Help for Senior Caregivers: How to Avoid Hospital Readmission

home care services for seniors home help for the elderly in home care Minneapolis in home help for seniors in home senior care providers non medical senior care respite for caregivers senior citizen care senior companion care(The following is based on information from a printed article prepared by the Robert Wood Johnson Foundation.)

Did you know that, according to the Center for Medicare and Medicaid, nearly one in five older patients (2.6 million people) covered by Medicare is readmitted to the hospital within a month of discharge?

Did you know that more than a third of people do not get the tests, referrals or follow up care needed after a hospital stay?

Did you know that each year millions of potentially preventable trips to the hospital add billions to the nation’s health care spending?

Most people can’t wait to get home from a hospital stay and will promise anything just to get the physician to write a discharge order.  Although leaving the hospital sounds simple, all too often people find themselves back in the hospital within only a few weeks.  This is especially true of our elderly population.

 

Why does this happen?  Here are a few reasons:

1.  Medications get confusing.  Maybe they are not clear about what medications they should take and when to take them.  They may not take the medications because they get sick or because they are confused about what to take.  They may simply not fill their new prescriptions because they have no way to get to the drug store.
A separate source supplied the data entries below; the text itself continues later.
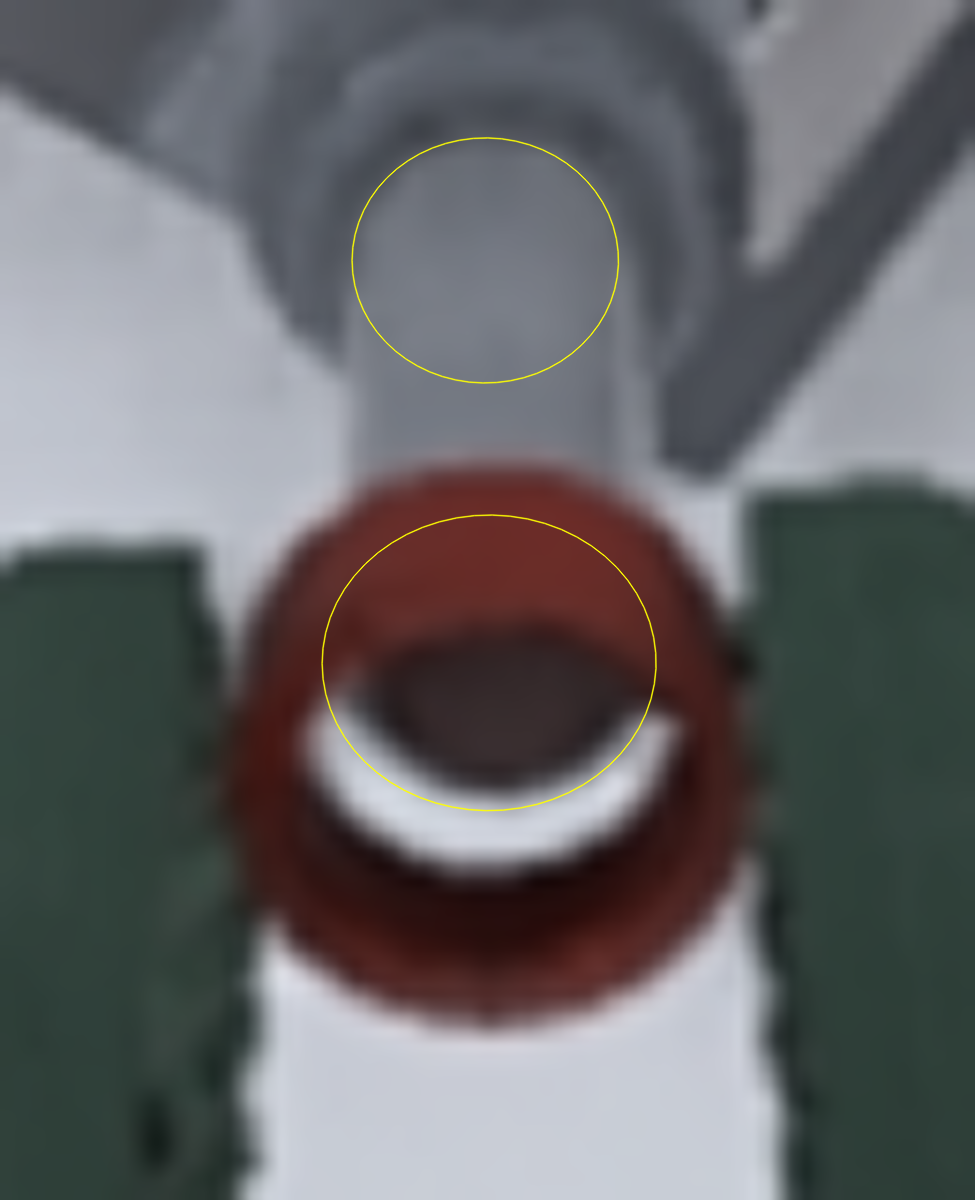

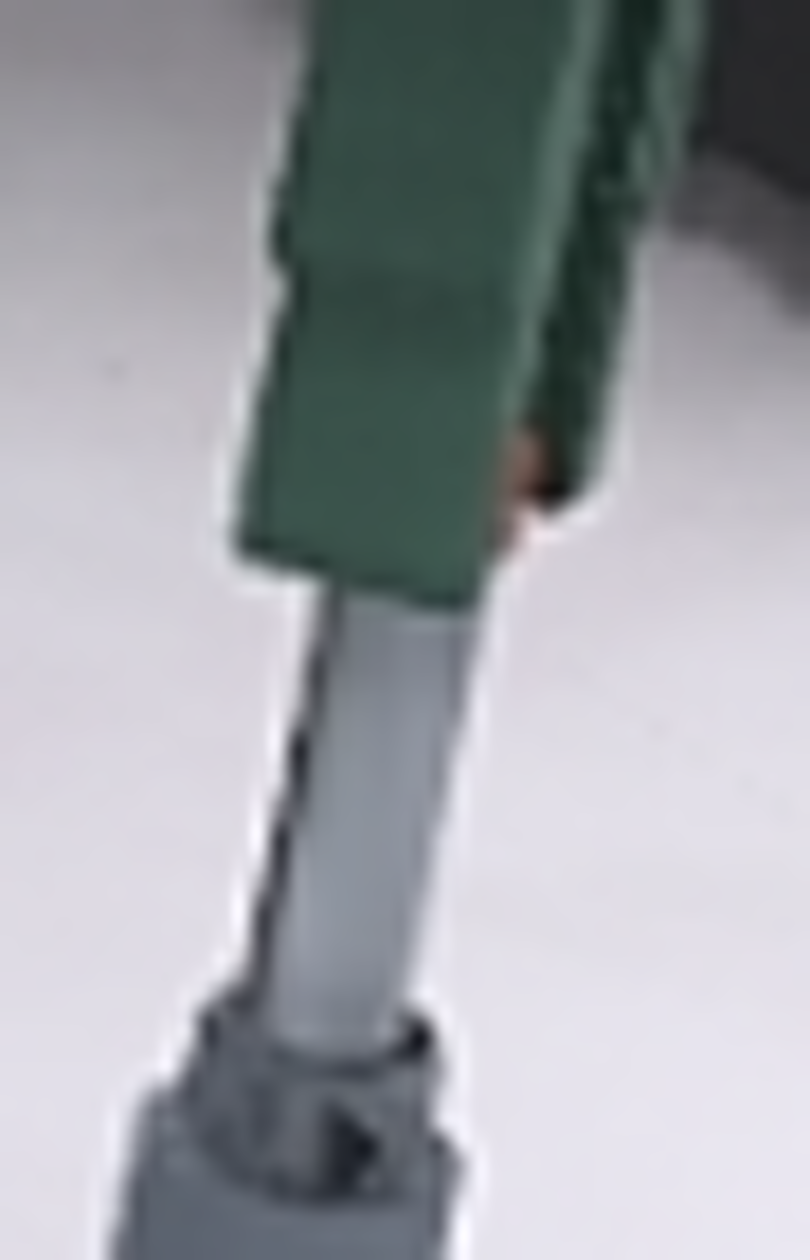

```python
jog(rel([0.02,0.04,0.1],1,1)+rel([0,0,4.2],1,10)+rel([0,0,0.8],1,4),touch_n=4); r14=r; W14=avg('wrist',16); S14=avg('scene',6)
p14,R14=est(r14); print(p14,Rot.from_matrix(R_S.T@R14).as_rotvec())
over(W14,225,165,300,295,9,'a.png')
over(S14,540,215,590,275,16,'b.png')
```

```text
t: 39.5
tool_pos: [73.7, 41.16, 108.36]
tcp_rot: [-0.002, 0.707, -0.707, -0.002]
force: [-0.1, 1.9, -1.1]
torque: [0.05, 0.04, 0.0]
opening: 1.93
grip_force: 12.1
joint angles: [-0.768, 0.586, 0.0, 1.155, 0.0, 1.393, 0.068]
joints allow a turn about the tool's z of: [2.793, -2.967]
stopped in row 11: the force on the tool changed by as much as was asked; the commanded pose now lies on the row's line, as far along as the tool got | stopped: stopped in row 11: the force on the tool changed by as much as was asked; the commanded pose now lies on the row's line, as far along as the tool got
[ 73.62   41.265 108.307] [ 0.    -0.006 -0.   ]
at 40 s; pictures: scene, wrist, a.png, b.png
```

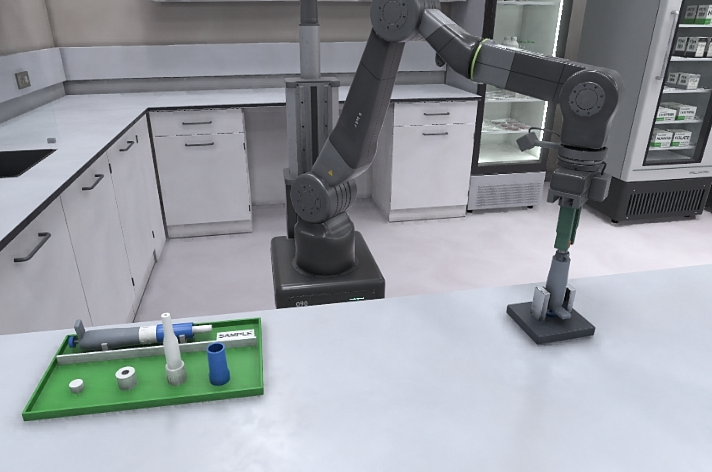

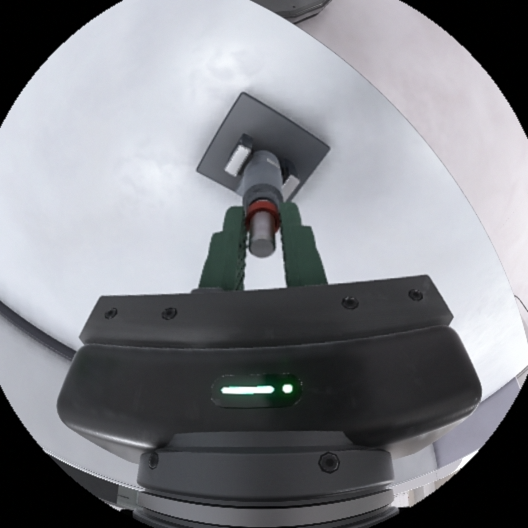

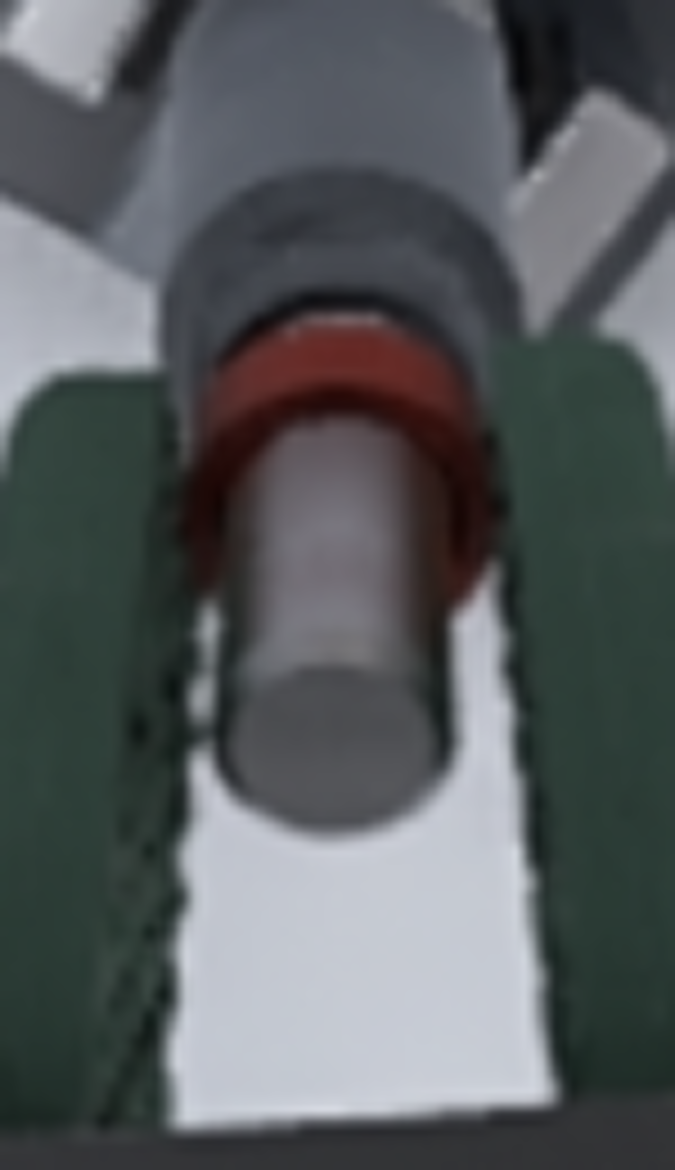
2.   Important information about their condition and what transpired in the hospital may not make it from the hospital doctor to their primary care physician.

3.   They may have trouble scheduling a follow-up appointment at their clinic.  Or perhaps they have no way to get there, even if they are able to get it scheduled.

4.   Perhaps they have no one to help care for them at home so they don’t eat properly or get their medications at the proper times.  Maybe they have no food in the house.  Maybe their family members are not able to care for them at home, or maybe they don’t have any family members.

5.   Maybe they don’t receive the results of important lab tests, which may change their treatment plan or the medications they need to take.

 

affordable home care assisted home care at home caregivers care for older people companion home care disability home care elder care in Minnesota eldercare at home elderly home assistance respite for caregiversWhat can seniors do to avoid re-hospitalization?  As someone taking care of elderly parents, what steps should you be aware of to help them avoid re-hospitalization?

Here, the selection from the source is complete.